With the Transparency Register and Financial Information Act (TraFinG), the transparency register has become a full register.
Previously, it was not necessary to enter certain information in the transparency register if it resulted from other registers. For example, it was not necessary to enter the beneficial owner of a limited liability company (GmbH) if this was derived from the list of shareholders filed in the commercial register. In principle, the beneficial owner is any natural person who directly or indirectly holds more than 25 per cent of the capital shares or voting rights of a company or exercises control over the company in question in a comparable manner.
And in the event that there was no beneficial owner, it was not necessary to enter the board of directors or the management in the transparency register as so-called fictitious beneficial owners.
This has changed.
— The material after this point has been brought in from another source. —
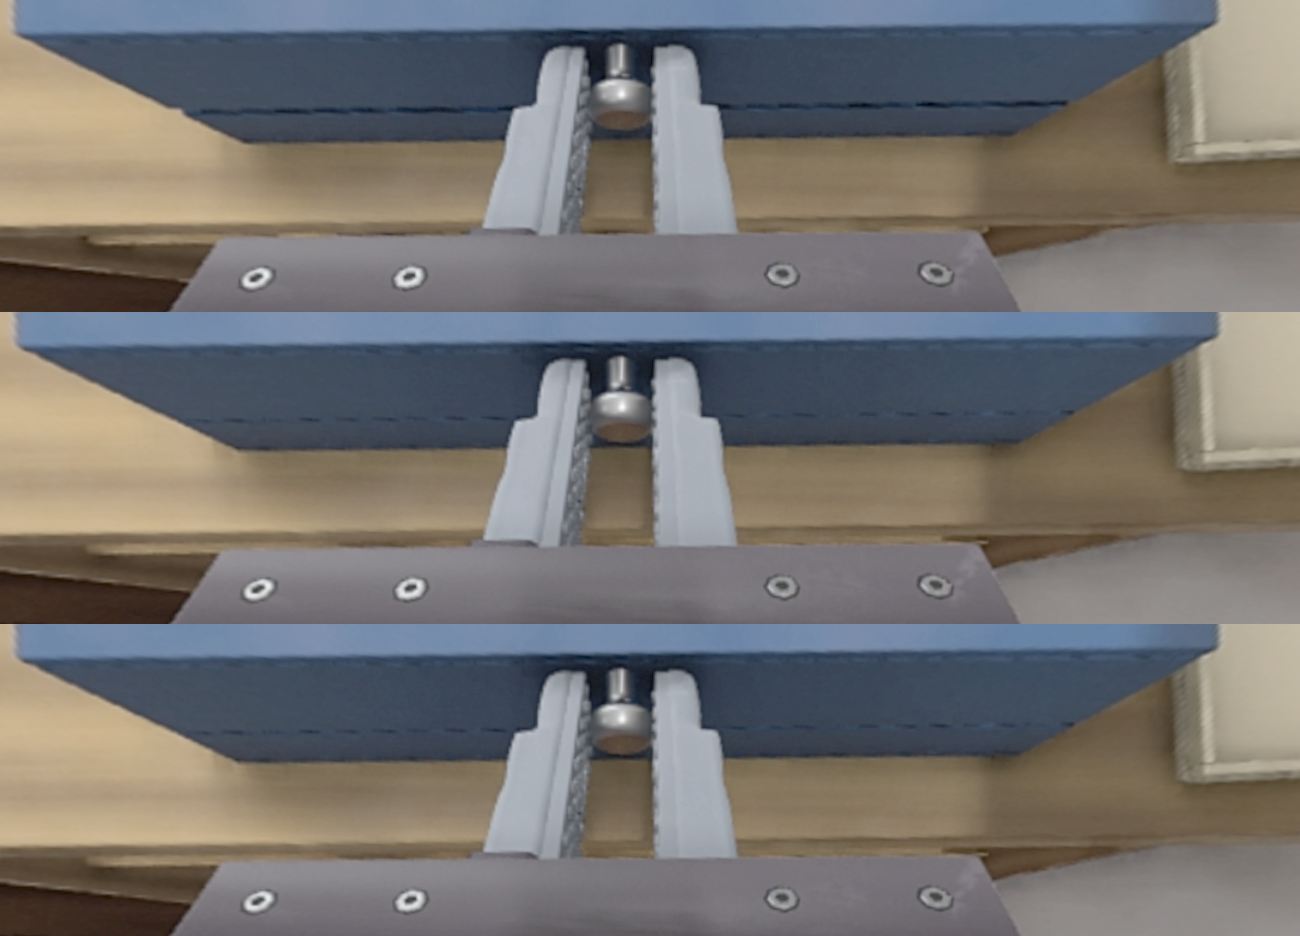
All companies and associations, irrespective of their legal form, must now enter all information in the transparency register that previously did not have to be reported because it could be taken from other registers, such as the commercial register.
This applies above all, but not exclusively, to companies in which the members of the board of directors or management are deemed to be fictitious beneficial owners. Furthermore, limited liability companies that have a beneficial owner must now add this person to the register. It should also be noted that whenever there is a change in the composition of the board of directors or management or in the data subject to registration (e.g. place of residence or surname), the entry in the transparency register must be updated.
In doing so, the updating of the corresponding entries in the commercial register should not be forgotten. Many transactions, such as a change in the personnel of the board of directors or management, or even just a change in the place of residence of a member of the board of directors or management, now entail an obligation to update both the transparency register and the commercial register.
Listed companies (i.e. listed on an organised market) and their subsidiaries are now also subject to reporting requirements. The previous exception, according to which listed companies were always deemed to have fulfilled the obligation to notify the transparency register, has been deleted without replacement.
The following transitional periods apply to companies or associations that have become subject to the reporting obligation as a result of the amendment to the law, within which the notifications that were not previously required must be made subsequently:
|Legal form||Expiry of the transitional period|
|AG, SE, KGaA||31 March 2022|
|GmbH, cooperative, European cooperative, partnership||30 June 2022|
|In all other cases (in particular foundations, registered private companies)||31 December 2022|
Failure to comply with the reporting obligation may result in fines.
Companies and associations newly established as of the date of entry into force of the TraFinG do not benefit from the transitional provisions. They must report their data to the Transparency Register immediately after establishment.
This change in the law will lead to an increased administrative burden for many companies. On the other hand, the transparency register will now be much more informative. Until now, it has been very time-consuming, especially for limited liability companies, to determine the beneficial owner from the entries in other registers.